Part 2 Domestic Violence: How to Help A Friend

By Tammy Mori

Sometimes a victim of domestic violence just needs one friend, one person to listen.

Jenny Hartsock was stabbed to death early this year.

Police say her husband was the one who did it.

-"When I heard the news I wasn't surprised," says Fran Kami, Jenny's Co-worker, at a previous interview on January 10th.

Her coworkers saw the physical signs of abuse in the past.

But Jenny died with her secret...like many other victim's of domestic abuse.

"It is so hard for a woman to say, my lover, my boyfriend..hit me. Threw me down, harmed me," says Cheryl Soon, a Friend of a Domestic Abuse Survivor.

Experts say it's hard for victims because they often still love the person who is doing it to them..and are waiting for them to change.

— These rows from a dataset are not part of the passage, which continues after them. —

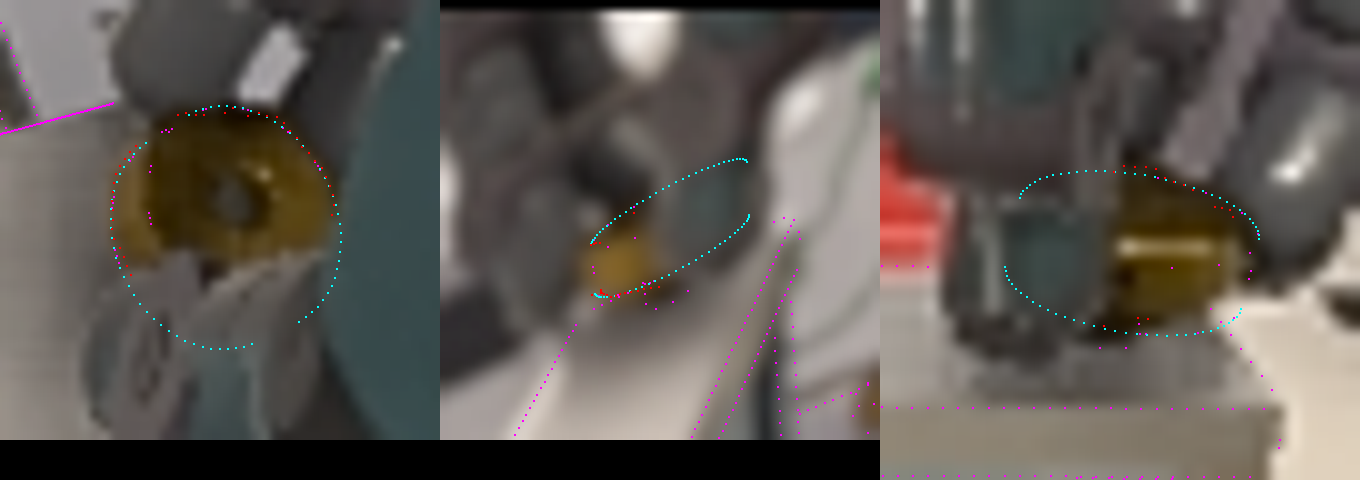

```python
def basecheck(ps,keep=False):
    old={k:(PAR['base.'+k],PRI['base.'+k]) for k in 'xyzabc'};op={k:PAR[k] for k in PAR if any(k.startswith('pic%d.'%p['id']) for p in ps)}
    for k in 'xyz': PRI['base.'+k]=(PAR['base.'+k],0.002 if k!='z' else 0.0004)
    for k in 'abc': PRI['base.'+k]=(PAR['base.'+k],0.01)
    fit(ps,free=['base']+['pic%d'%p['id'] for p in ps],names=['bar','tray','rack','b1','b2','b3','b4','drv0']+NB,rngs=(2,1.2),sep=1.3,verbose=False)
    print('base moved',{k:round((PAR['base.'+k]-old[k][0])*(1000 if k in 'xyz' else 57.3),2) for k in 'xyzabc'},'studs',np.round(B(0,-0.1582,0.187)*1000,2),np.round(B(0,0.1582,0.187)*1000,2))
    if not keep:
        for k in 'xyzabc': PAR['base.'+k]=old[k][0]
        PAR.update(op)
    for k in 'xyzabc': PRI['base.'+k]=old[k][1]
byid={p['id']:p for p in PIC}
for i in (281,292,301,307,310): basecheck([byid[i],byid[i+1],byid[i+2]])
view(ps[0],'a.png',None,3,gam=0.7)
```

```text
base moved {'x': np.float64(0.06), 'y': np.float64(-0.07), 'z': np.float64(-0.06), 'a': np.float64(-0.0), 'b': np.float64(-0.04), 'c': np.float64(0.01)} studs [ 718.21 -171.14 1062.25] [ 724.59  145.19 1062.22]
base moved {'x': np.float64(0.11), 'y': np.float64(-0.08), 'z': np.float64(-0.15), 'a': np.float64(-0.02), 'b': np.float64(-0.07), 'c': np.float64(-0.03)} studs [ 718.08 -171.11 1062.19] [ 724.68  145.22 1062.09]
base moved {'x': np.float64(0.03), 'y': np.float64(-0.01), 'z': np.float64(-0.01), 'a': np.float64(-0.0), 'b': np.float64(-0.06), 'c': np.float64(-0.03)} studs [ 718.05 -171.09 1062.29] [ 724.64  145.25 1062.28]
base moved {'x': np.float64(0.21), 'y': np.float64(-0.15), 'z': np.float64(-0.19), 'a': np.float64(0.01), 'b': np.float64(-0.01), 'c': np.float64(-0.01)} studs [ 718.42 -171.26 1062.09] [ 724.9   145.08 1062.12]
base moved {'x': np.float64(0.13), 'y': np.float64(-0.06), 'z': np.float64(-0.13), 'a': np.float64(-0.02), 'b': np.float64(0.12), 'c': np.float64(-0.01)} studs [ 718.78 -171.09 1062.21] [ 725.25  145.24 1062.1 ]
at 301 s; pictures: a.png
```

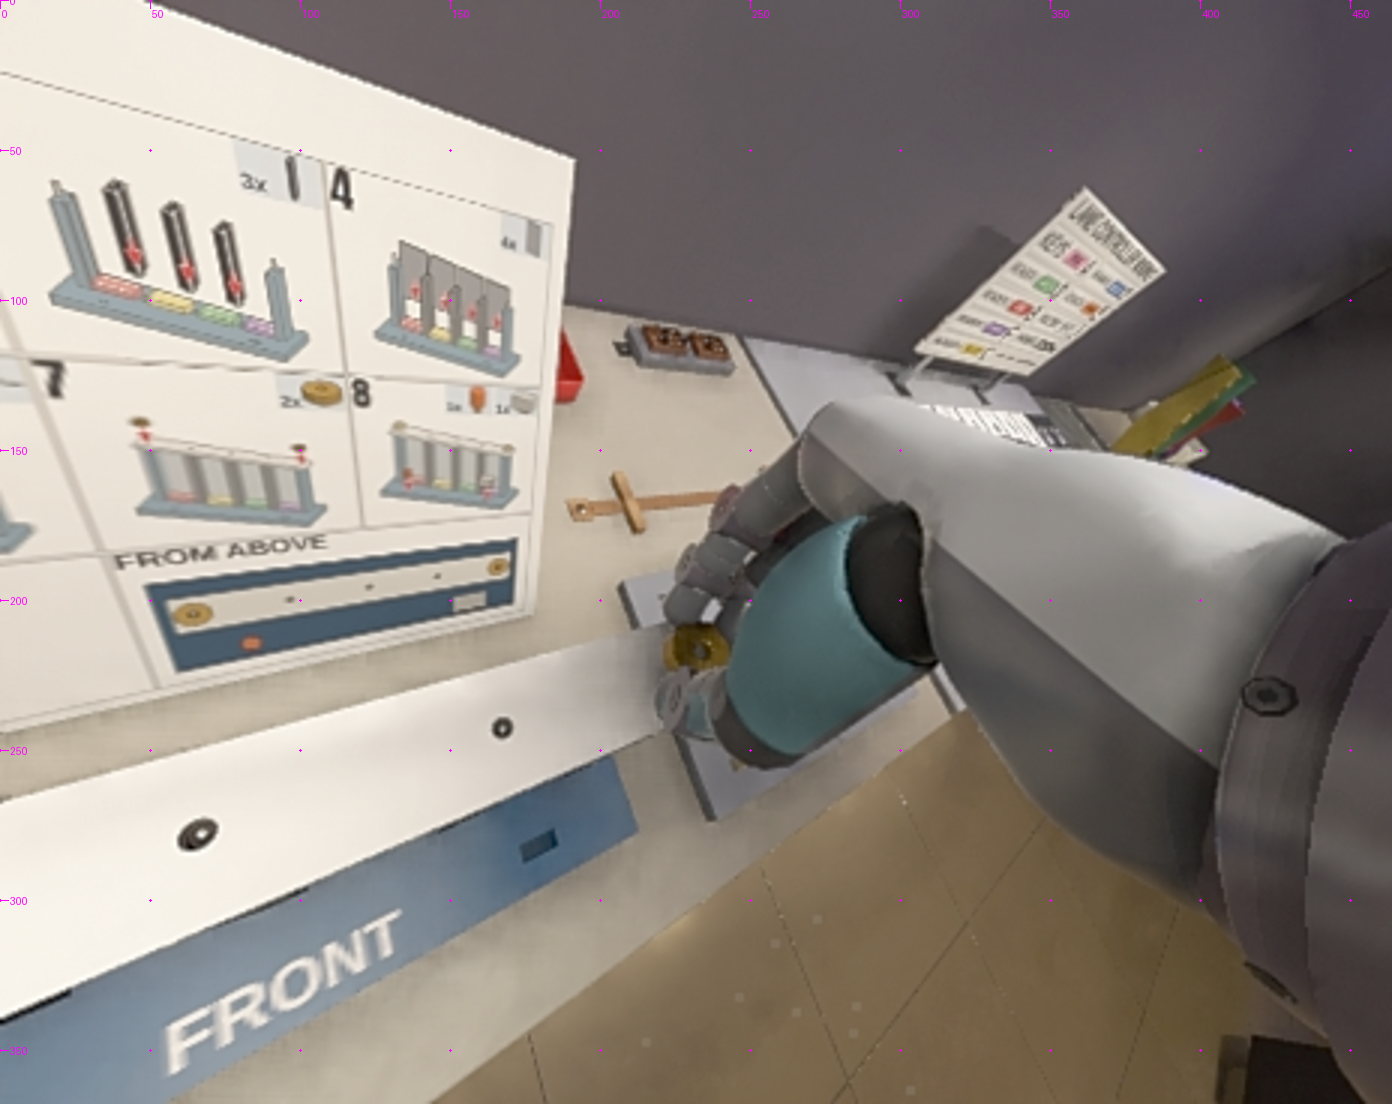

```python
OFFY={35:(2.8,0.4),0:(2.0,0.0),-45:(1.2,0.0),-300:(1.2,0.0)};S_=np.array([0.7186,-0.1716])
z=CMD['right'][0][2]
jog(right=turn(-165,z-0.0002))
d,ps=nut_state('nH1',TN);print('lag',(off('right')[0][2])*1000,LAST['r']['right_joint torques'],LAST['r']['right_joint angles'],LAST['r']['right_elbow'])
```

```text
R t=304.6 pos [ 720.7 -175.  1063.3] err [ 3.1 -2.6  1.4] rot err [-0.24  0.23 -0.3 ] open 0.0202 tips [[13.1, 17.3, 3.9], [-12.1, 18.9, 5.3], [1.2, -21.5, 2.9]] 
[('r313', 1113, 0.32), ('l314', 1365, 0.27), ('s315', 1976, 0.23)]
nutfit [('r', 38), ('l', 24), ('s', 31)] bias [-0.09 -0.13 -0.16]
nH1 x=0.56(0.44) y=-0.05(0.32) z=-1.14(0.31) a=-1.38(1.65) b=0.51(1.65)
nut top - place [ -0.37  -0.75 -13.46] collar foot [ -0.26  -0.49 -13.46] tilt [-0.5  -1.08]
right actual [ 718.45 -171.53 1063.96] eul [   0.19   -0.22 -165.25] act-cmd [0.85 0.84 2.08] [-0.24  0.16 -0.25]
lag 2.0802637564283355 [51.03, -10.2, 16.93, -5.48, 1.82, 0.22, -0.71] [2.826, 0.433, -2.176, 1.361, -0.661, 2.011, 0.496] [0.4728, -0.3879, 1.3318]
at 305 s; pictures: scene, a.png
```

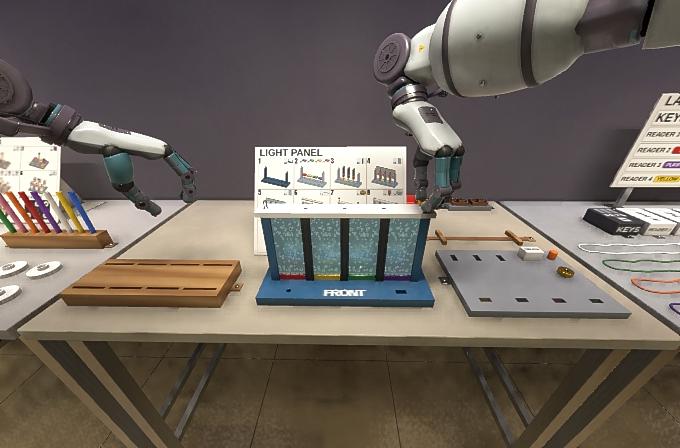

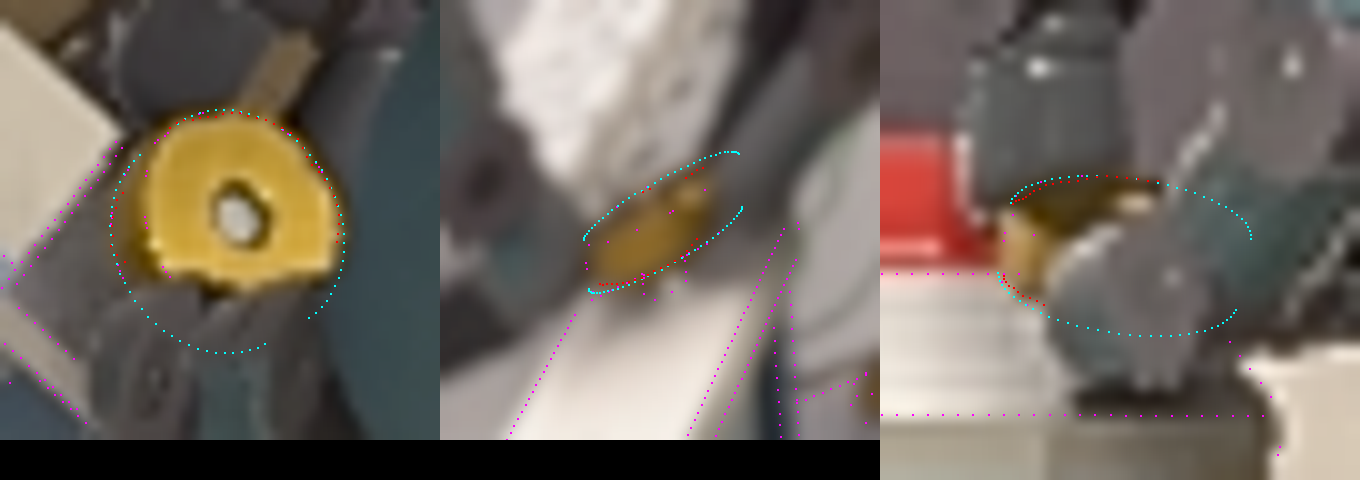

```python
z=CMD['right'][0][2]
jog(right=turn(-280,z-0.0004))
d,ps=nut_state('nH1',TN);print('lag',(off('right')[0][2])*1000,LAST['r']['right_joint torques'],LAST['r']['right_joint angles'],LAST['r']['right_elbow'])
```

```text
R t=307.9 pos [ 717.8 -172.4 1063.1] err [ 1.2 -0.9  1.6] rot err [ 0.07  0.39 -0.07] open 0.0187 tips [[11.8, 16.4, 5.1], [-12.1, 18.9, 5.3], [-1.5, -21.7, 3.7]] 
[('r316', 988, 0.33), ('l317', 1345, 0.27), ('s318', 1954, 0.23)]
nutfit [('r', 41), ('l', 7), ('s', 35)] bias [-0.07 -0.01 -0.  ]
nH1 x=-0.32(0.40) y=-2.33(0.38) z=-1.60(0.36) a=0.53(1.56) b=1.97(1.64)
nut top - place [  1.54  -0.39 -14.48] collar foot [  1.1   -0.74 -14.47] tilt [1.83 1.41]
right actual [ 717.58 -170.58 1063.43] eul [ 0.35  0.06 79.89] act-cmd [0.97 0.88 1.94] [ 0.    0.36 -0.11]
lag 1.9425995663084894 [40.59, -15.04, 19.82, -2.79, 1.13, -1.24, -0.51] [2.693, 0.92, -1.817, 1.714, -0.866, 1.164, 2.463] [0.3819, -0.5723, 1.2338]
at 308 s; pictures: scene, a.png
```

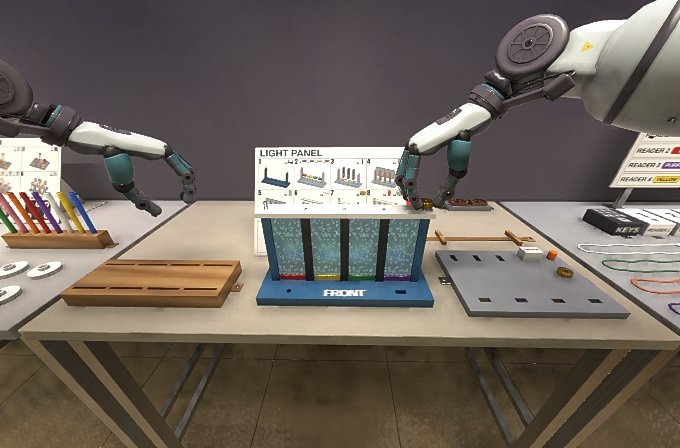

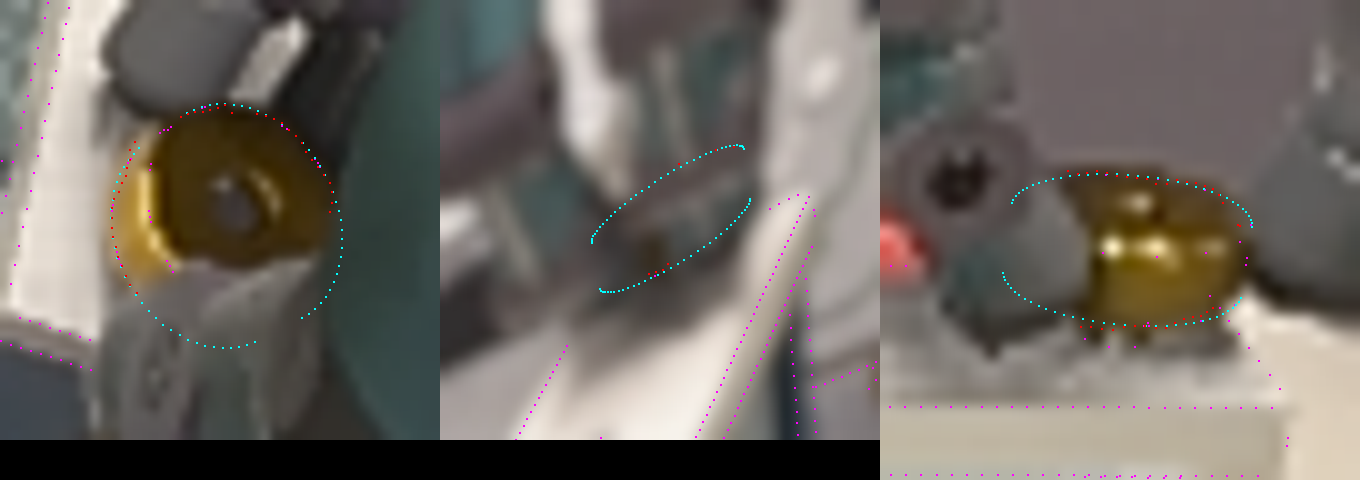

Others feel scared, hopeless or isolated and worry if they can survive, if their children can survive, should they choose to leave.

That's the most important time to be a friend.

"It's not a simple solution or a quick fix like you say to her- why don't you leave?" adds Nancy Kreidman, Executive Director of the Domestic Violence Action Center.

"The world shrinks, the important thing about a friend is that if they at all open up to you, give them that room to talk," says Soon.

And that's exactly what Soon did.

"You have to say- talk to me about that, tell me what you're feeling," describes Soon.

And even though Soon's friend wasn't ready to then, she knew who she could turn to.

"She clearly needed help, her situation was very dire. She was very very afraid of her husband. He had hurt her increasingly verbally, physically, and cutting off her world," says Soon.

Even though she knew she needed to leave, she went back to her husband many times.

National studies show women return to their perpetrators an average of seven times before they're ready to leave for good.

But experts say it's important to continue to believe them, support them and refer them.

And Soon made a commitment to be with her friend every step of the way.

When she was ready to leave, they came up with a plan.

"Leaving is always the most dangerous part, each hour of moving out of the house. What if he reached for the weapon, what was the back up plan," recalls Soon.

If Soon didn't hear from her friend every 3 hours, the plan was to call the police immediately.

"I kind of watched the clock and hoped for the call," explains Soon.

Her friend did make it out of the house safely, and to the airport..along with her 5 year old son.

She made it out, because someone believed in her.

Something that every victim needs.

"Somewhere there's also a yearning, to not be alone. But to tell somebody about this and hopefully somebody who can say- I love you, you don't deserve this," says Soon.